Inch by inch, we unlearn these expectations, and then relearn that pleasure is also not always found in sex, but in various expressions of love and intimacy. As said in my previous essay, we can feel alive and erotic even outside of sexual intercourse.

Get to Know Your Politicized Body

It is one thing to get to know our bodies in the context of faith and sex, but it is another thing to understand them from a sociopolitical lens.

The post-purity culture movement and the promotion of sexual agency and gender rights have long existed for white women, leaving Black women and women of color by the wayside. Natarajan, Wilkins-Yel, and other researchers have done qualitative studies on purity culture in the context of race and gender. They found that five out of the nine Black women and women of color they interviewed “visualized white women when asked to form a mental image of the ideal pure woman.”

For these interviewees, shame wasn’t just rooted in the ideals of purity (i.e., saving themselves for marriage) but more specifically, the ideals of white purity, where purity is conflated with Eurocentric beauty standards of being white and thin. The study then highlighted the specific struggles of Black women and women of color in the purity culture movement, which involved racialized sexual double standards: to be morally clean from sexual sin in order to be accepted by God, and to appear white in shape and complexion in order to be desirable. In the case of Asian women and femmes, we endure the oppressive standard of docile submission, perceived as sex objects under the white male gaze and our fetishization by media and society.

While I believe every purity culture survivor’s trauma is worth processing, we can still welcome nuance in our collective healing and recovery. Not everyone will have the same nature and degree of wounds from purity culture, and it’s vital to heal with the knowledge that white supremacy and sociopolitical powers have been core to our sexual and spiritual injuries. With this knowledge, we need to address that racialized and other marginalized bodies (trans, disabled, fat, and aging bodies) have suffered greater or more complex harm and violence from purity culture.

Hope for Sexual and Spiritual Healing in Our Time

In a podcast conversation with Keke Palmer, Janelle Monáe looks back at her baptist roots and shares how her church’s judgment still haunts her experience with pleasure and play. Even with this struggle, Monáe points out that her goal is to fight for body autonomy: “We will not play into [the conservative church’s] social norms [and] assimilate.”

Seeing artists like Monáe combine body agency and creativity gives me hope. In the interview, she didn’t sugarcoat the journey nor deny the fact that the judgmental voices of her past still influence her, because, as for many of us, they do. And yet she actively chooses to say no to these voices. Instead, she makes music videos like “Lipstick Lover” and “Water Slide,” and became the narrator for the Sex, Explained documentary series—media serving as beacons for body autonomy and sex education in the entertainment industry.

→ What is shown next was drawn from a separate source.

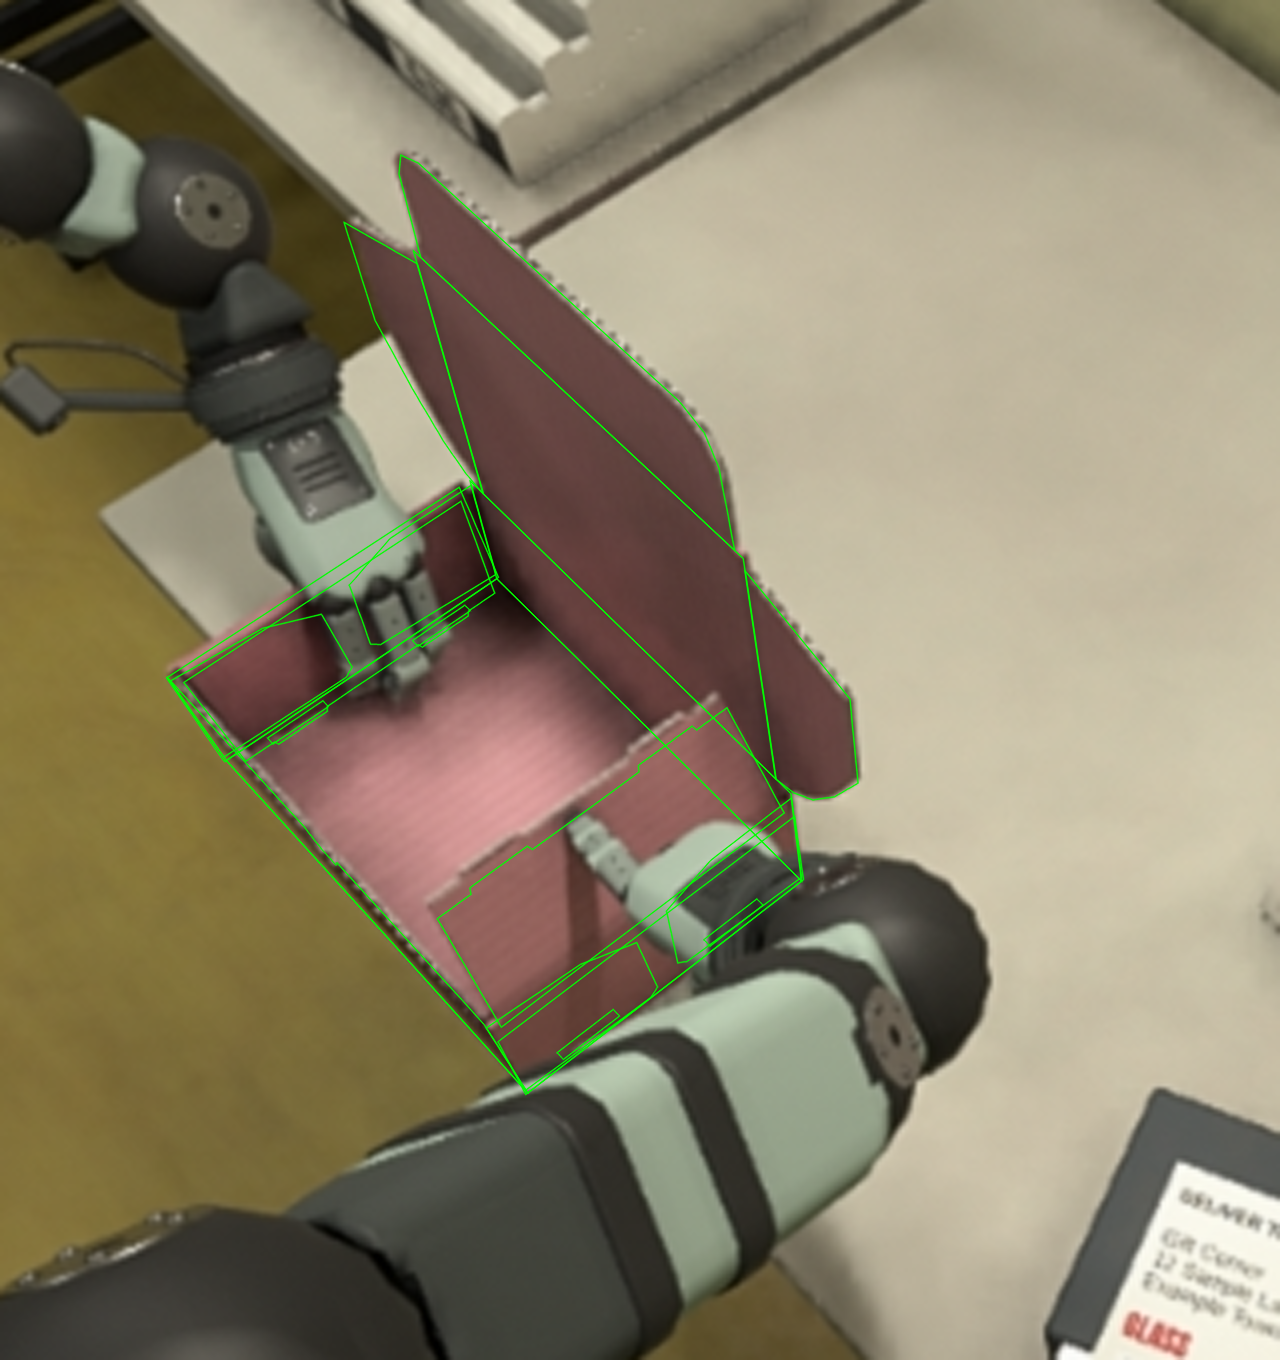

We live in a time when an album like Monáe’s The Age of Pleasure exists. We live in a time when we can experiment with our bodies and our pleasure more extensively, with the emergence of more accessible sex toys and more platforms that focus on the pleasure and sexuality of women and femmes. We live in a time when we have more resources and social contexts that provide sexual health awareness and advocate for sexual safety in the context of body agency and liberation. If that is not spiritually freeing, then I don’t know what is.